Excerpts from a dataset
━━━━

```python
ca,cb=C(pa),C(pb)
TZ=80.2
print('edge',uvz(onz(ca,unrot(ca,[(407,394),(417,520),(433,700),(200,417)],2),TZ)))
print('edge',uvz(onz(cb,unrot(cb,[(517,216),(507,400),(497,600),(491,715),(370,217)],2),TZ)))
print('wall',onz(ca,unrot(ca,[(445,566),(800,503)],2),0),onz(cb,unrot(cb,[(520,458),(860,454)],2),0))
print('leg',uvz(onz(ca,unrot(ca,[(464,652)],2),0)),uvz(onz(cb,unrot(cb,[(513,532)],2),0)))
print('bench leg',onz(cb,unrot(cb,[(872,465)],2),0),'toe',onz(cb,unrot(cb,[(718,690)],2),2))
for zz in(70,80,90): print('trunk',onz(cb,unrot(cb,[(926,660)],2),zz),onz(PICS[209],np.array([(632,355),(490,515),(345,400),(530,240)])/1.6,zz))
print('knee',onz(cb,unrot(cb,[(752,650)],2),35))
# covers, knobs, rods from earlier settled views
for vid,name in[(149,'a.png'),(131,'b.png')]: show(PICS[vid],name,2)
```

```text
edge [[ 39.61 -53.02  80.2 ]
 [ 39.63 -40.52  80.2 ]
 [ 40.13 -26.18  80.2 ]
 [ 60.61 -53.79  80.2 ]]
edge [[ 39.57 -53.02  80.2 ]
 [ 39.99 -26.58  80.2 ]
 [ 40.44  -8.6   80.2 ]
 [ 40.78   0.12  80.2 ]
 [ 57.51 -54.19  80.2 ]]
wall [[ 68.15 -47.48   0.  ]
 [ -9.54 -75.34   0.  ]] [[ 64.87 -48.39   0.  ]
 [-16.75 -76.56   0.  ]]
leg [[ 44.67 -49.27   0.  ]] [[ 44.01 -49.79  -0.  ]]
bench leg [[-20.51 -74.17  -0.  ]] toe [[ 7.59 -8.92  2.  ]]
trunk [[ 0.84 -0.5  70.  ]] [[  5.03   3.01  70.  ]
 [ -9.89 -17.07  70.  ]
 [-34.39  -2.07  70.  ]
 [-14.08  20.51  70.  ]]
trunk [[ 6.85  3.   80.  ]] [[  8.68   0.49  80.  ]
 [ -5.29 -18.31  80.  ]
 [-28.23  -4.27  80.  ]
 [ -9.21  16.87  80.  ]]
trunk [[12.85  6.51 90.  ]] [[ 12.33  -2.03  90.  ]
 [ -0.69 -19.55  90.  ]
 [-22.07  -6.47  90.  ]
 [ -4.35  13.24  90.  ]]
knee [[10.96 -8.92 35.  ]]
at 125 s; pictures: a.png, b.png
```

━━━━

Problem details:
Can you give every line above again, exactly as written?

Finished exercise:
```python
ca,cb=C(pa),C(pb)
TZ=80.2
print('edge',uvz(onz(ca,unrot(ca,[(407,394),(417,520),(433,700),(200,417)],2),TZ)))
print('edge',uvz(onz(cb,unrot(cb,[(517,216),(507,400),(497,600),(491,715),(370,217)],2),TZ)))
print('wall',onz(ca,unrot(ca,[(445,566),(800,503)],2),0),onz(cb,unrot(cb,[(520,458),(860,454)],2),0))
print('leg',uvz(onz(ca,unrot(ca,[(464,652)],2),0)),uvz(onz(cb,unrot(cb,[(513,532)],2),0)))
print('bench leg',onz(cb,unrot(cb,[(872,465)],2),0),'toe',onz(cb,unrot(cb,[(718,690)],2),2))
for zz in(70,80,90): print('trunk',onz(cb,unrot(cb,[(926,660)],2),zz),onz(PICS[209],np.array([(632,355),(490,515),(345,400),(530,240)])/1.6,zz))
print('knee',onz(cb,unrot(cb,[(752,650)],2),35))
# covers, knobs, rods from earlier settled views
for vid,name in[(149,'a.png'),(131,'b.png')]: show(PICS[vid],name,2)
```

```text
edge [[ 39.61 -53.02  80.2 ]
 [ 39.63 -40.52  80.2 ]
 [ 40.13 -26.18  80.2 ]
 [ 60.61 -53.79  80.2 ]]
edge [[ 39.57 -53.02  80.2 ]
 [ 39.99 -26.58  80.2 ]
 [ 40.44  -8.6   80.2 ]
 [ 40.78   0.12  80.2 ]
 [ 57.51 -54.19  80.2 ]]
wall [[ 68.15 -47.48   0.  ]
 [ -9.54 -75.34   0.  ]] [[ 64.87 -48.39   0.  ]
 [-16.75 -76.56   0.  ]]
leg [[ 44.67 -49.27   0.  ]] [[ 44.01 -49.79  -0.  ]]
bench leg [[-20.51 -74.17  -0.  ]] toe [[ 7.59 -8.92  2.  ]]
trunk [[ 0.84 -0.5  70.  ]] [[  5.03   3.01  70.  ]
 [ -9.89 -17.07  70.  ]
 [-34.39  -2.07  70.  ]
 [-14.08  20.51  70.  ]]
trunk [[ 6.85  3.   80.  ]] [[  8.68   0.49  80.  ]
 [ -5.29 -18.31  80.  ]
 [-28.23  -4.27  80.  ]
 [ -9.21  16.87  80.  ]]
trunk [[12.85  6.51 90.  ]] [[ 12.33  -2.03  90.  ]
 [ -0.69 -19.55  90.  ]
 [-22.07  -6.47  90.  ]
 [ -4.35  13.24  90.  ]]
knee [[10.96 -8.92 35.  ]]
at 125 s; pictures: a.png, b.png
```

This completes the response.